XDCC (Xabi DCC or eXtended DCC) is a computer file sharing method which uses the Internet Relay Chat (IRC) network as a host service.

== History ==
Limitations in the original DCC protocol prevented the transfers of very large files, or groups of files. XDCC was developed to allow batching of files together, and requesting/sending those files to others.

XDCC was initially a script written in 1994 for ircII by Xabi. This script extends the ircII DCC command. Now XDCC refers to IRC bots running file sharing programs in general. XDCC bots serve one or more usually large files for download using the DCC protocol. XDCC is commonly employed in distributing illegal content, such as warez releases of software, music, and movies. In 2025, some channels had over 100,000 such files. Since 2001, mIRC scripts such as Polaris have integrated XDCC server software. Defunct XDCC search engines include Packetnews and IRCSpy.

== Features ==

Unlike peer-to-peer transfers, XDCC servers are often hosted on connections with very high upstream bandwidth, sometimes in excess of 1 Gbit unmetered. Often FTP servers are also running on the XDCC servers to facilitate uploading of materials to them. Many XDCC servers run on security compromised computers.

== Usage ==

A stand-alone IRC client such as mIRC or HexChat is required to use the DCC protocol. In order to receive files, the software has to be properly configured, otherwise downloads will be rejected by the software.
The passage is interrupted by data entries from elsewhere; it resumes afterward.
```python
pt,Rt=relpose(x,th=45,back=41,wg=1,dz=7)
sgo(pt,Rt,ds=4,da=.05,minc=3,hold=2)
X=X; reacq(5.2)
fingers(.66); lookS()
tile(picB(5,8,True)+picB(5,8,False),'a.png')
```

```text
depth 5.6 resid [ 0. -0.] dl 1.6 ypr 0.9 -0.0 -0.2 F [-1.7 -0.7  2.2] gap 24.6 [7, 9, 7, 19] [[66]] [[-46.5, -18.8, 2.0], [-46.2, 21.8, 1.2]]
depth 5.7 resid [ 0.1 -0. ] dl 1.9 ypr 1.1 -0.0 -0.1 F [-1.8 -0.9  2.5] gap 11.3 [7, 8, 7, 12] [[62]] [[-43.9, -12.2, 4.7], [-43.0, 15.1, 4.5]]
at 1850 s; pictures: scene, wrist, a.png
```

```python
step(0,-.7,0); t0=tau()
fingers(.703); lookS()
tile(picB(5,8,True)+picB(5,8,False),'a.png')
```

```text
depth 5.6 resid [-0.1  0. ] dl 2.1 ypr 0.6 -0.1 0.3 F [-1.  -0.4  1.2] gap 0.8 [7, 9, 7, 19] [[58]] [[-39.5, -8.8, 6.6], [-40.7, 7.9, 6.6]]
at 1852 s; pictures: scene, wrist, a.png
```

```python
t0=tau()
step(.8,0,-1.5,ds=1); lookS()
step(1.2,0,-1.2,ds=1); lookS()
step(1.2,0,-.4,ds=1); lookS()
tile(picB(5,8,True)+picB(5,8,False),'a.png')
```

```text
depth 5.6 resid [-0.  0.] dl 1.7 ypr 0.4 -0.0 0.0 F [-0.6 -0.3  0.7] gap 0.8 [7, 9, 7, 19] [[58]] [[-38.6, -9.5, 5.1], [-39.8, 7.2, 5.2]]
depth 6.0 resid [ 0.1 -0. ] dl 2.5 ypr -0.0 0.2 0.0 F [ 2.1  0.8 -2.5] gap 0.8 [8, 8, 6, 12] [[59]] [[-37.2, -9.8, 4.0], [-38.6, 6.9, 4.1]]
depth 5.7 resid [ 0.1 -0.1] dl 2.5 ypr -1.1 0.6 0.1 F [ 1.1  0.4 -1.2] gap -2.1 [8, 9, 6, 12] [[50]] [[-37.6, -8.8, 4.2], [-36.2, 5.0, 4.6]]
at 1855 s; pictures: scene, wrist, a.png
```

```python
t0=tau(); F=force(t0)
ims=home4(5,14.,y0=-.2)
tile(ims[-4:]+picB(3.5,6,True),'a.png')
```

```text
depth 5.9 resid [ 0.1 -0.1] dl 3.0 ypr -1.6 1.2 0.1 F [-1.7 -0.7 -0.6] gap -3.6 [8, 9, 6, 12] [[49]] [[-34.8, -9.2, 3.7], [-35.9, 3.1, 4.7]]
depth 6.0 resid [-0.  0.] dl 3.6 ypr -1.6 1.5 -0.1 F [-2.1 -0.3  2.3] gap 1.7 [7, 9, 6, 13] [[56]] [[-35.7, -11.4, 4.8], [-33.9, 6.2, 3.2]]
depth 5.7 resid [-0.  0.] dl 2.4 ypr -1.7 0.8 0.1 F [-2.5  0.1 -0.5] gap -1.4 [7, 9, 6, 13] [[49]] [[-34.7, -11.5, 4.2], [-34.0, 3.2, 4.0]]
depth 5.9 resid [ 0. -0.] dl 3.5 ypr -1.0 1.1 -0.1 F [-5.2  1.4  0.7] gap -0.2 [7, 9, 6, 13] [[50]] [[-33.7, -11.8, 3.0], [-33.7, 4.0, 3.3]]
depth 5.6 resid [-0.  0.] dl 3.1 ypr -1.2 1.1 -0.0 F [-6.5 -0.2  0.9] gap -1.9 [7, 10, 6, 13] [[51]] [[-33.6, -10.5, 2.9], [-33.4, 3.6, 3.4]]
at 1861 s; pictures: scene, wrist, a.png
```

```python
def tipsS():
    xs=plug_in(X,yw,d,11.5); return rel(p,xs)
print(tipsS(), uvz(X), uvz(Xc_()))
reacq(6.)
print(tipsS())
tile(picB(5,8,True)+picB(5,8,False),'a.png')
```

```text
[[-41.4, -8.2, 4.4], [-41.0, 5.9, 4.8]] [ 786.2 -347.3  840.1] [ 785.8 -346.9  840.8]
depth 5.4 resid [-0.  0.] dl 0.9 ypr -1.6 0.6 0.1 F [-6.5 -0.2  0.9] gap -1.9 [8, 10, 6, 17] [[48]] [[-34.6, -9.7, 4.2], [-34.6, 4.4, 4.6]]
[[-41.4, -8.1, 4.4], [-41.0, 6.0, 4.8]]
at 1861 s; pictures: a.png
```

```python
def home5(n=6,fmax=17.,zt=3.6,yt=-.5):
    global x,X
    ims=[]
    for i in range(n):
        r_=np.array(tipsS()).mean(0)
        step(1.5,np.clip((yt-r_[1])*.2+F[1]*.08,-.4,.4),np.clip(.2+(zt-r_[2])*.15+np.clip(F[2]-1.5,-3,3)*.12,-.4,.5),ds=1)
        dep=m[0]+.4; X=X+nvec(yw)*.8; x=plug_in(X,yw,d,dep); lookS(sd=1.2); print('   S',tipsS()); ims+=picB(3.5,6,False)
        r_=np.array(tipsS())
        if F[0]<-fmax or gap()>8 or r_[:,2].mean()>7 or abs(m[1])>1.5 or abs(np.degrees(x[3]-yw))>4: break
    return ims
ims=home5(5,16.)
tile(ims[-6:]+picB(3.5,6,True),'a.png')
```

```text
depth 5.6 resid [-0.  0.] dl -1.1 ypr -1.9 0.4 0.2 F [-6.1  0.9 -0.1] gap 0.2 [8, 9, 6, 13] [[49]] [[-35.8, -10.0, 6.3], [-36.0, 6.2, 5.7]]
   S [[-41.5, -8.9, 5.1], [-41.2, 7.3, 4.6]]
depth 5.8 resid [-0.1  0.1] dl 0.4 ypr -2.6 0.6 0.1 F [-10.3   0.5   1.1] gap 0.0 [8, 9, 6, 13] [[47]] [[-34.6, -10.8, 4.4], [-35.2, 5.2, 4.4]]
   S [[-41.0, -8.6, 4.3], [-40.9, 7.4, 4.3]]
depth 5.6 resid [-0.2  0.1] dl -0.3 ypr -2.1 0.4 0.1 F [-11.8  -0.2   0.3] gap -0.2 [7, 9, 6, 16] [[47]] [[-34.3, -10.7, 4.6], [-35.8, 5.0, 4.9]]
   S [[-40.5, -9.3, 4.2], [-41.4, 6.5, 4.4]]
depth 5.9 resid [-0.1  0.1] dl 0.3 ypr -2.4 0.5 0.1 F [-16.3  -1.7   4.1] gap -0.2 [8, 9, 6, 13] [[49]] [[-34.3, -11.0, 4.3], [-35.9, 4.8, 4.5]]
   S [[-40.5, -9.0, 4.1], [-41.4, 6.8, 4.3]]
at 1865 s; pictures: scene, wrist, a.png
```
To use XDCC, one can send a private message (query) or send a CTCP command to a bot, using an IRC client. The user can ask a bot what files it has by private messaging "xdcc list" to the bot. However, this feature is often disabled as to not attract too much attention. When a user wants to download a packet or file from a bot, the user would type something such as "xdcc send #<pack number>" to the bot. The bot will either start sending the user the packet or the bot will place the user in a queue, and force the user to wait their turn. Some channels have special rules, for example requiring the user to join a second channel within a certain amount of time after starting the download to avoid interruptions.

Addons exist, such as XDCCKlipper (for mIRC) which listen to adverts listed in a channel by the bots and save them to a separate window to facilitate easier browsing and allow users to view the status of a bot (speed, queues, slots etc.).